Não sei exatamente como, eu não havia exposto a minha localização nem para a minha equipe de marketing ou os amigos mais próximos. Mas lá estava ele, no terceiro dia depois do natal, plantado do outro lado da pista, me ligando sem parar.

Reconheci o seu carro imediatamente quando surgi na janela. Hugo saltou do veículo segurando um buquê de flores e caminhou alguns metros até a sombra da árvore mais próxima, o celular estava grudado na orelha e os olhos lançados na direção do hotel.

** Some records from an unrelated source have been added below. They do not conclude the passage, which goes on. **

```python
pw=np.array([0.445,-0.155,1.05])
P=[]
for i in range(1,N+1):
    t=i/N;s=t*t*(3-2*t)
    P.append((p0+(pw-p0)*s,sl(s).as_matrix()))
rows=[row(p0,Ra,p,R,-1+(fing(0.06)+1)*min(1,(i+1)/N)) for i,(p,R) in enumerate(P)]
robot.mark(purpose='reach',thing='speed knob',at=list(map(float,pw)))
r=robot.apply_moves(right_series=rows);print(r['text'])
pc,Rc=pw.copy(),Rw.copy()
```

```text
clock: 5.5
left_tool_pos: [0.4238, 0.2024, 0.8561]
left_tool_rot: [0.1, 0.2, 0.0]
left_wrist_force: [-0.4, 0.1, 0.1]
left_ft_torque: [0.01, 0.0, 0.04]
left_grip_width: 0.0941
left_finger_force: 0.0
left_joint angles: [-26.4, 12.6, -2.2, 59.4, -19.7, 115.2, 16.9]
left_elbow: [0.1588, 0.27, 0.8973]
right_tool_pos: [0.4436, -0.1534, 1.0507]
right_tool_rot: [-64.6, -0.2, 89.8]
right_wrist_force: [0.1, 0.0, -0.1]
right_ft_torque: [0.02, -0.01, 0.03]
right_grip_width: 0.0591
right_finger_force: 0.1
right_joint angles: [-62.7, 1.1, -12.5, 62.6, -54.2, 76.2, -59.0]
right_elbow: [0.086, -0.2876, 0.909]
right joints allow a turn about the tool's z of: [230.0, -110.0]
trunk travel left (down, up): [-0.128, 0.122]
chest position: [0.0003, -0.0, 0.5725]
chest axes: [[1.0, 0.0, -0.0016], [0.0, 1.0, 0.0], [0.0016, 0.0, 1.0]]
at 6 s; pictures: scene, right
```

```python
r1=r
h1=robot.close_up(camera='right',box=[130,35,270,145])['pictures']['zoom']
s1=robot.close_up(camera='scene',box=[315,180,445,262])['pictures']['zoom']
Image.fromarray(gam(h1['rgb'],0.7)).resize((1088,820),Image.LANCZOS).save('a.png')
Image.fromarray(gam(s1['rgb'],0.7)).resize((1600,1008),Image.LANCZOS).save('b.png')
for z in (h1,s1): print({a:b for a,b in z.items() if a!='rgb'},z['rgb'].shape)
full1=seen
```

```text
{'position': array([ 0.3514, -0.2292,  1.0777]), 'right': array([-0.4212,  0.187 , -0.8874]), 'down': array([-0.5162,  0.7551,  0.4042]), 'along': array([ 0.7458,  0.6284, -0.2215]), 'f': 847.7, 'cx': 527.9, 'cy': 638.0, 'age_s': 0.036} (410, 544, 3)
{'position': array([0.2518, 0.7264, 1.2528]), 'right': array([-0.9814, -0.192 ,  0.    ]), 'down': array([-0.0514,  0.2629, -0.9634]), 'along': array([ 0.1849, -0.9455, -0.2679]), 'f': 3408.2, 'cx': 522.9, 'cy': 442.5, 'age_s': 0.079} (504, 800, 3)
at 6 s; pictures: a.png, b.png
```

Estou desaparecida da internet desde o natal, as pessoas tem começado a fazer perguntas, mesmo assim, não estava pronta para aparecer nem nos meus stories do instagram.

O inchaço em meu rosto, provindo do tapa dado por Hugo, também desapareceu no terceiro dia. O que me deixou mais calma. Podia, finalmente, voltar a sair em público sem medo do que os outros perguntariam.

Eu poderia simplesmente contar tudo, dizer o que Hugo fizera a mim na noite de natal, colocá-lo como o vilão de toda a história. Alguns da internet iriam duvidar, Hugo era gentil e bondoso demais para levantar suspeitas, mas o caso certamente iria repercutir.

Mesmo assim eu não conseguia. Era incompetente demais para fazer o inferno na vida de Hugo.

Dentro de mim, uma voz de arrependimento dizia que ele não merecia isso; começava a pensar em todas as coisas boas que ele fez a mim durante o nosso relacionamento. Tinha pena do seu choro e pensava o quanto era injusto para ele, depois de ter me apoiado tanto durante meu pior momento, receber a chuva de haters que eu moveria na sua direção.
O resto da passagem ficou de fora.